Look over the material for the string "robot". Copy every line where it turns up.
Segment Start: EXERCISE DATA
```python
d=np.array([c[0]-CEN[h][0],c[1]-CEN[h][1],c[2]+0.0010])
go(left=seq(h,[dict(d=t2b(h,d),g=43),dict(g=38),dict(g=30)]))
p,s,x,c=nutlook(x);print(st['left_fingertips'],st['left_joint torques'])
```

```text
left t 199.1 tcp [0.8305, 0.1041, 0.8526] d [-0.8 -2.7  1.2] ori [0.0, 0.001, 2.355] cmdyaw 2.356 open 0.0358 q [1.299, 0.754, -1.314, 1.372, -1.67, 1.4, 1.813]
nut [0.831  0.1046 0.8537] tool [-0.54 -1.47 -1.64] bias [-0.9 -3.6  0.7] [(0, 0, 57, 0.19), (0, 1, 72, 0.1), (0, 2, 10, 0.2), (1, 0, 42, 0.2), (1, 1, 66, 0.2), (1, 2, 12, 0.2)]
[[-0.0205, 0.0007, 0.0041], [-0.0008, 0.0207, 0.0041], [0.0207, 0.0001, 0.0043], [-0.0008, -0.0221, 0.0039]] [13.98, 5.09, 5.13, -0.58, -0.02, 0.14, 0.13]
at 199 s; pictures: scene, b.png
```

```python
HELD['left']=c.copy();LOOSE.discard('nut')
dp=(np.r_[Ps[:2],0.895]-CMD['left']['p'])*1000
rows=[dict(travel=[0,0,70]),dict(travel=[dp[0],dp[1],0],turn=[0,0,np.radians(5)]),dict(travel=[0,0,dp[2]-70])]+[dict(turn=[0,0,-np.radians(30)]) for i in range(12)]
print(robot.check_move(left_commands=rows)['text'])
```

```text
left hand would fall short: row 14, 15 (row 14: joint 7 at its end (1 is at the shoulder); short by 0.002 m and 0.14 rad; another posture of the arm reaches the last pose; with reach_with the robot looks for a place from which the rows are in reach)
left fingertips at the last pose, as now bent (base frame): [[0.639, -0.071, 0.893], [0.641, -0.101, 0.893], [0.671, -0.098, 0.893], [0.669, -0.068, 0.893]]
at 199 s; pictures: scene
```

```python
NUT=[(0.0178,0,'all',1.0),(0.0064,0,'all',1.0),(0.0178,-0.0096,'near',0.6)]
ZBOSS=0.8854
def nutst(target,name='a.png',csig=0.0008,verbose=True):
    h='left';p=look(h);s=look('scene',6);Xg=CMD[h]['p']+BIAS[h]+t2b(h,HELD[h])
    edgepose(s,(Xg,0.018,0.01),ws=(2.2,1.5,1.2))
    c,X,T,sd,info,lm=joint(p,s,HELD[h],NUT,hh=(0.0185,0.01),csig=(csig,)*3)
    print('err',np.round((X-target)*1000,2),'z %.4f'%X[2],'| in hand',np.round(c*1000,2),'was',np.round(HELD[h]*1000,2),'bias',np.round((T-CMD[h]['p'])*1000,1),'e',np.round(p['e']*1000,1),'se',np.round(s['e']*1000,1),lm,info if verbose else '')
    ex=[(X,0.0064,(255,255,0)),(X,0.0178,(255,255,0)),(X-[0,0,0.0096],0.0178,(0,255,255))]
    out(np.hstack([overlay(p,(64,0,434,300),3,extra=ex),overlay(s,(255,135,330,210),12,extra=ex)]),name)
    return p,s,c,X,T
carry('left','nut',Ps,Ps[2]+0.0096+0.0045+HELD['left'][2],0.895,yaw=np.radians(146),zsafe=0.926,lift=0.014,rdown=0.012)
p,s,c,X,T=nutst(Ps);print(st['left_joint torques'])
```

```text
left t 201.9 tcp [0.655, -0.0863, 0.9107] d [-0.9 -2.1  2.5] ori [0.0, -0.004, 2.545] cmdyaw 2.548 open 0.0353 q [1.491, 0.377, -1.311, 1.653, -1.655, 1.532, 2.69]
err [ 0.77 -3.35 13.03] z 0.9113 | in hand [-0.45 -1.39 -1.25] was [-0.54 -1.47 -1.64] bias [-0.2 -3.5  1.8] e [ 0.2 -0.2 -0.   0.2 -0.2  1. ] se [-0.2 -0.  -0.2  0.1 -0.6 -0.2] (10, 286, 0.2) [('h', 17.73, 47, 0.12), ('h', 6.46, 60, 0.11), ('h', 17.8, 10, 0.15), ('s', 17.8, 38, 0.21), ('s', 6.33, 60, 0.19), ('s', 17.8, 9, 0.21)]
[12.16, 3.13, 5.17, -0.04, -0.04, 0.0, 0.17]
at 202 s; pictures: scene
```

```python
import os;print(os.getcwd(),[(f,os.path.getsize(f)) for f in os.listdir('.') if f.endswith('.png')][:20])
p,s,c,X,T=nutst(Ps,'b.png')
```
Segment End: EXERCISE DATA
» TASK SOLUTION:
print(robot.check_move(left_commands=rows)['text'])
left hand would fall short: row 14, 15 (row 14: joint 7 at its end (1 is at the shoulder); short by 0.002 m and 0.14 rad; another posture of the arm reaches the last pose; with reach_with the robot looks for a place from which the rows are in reach)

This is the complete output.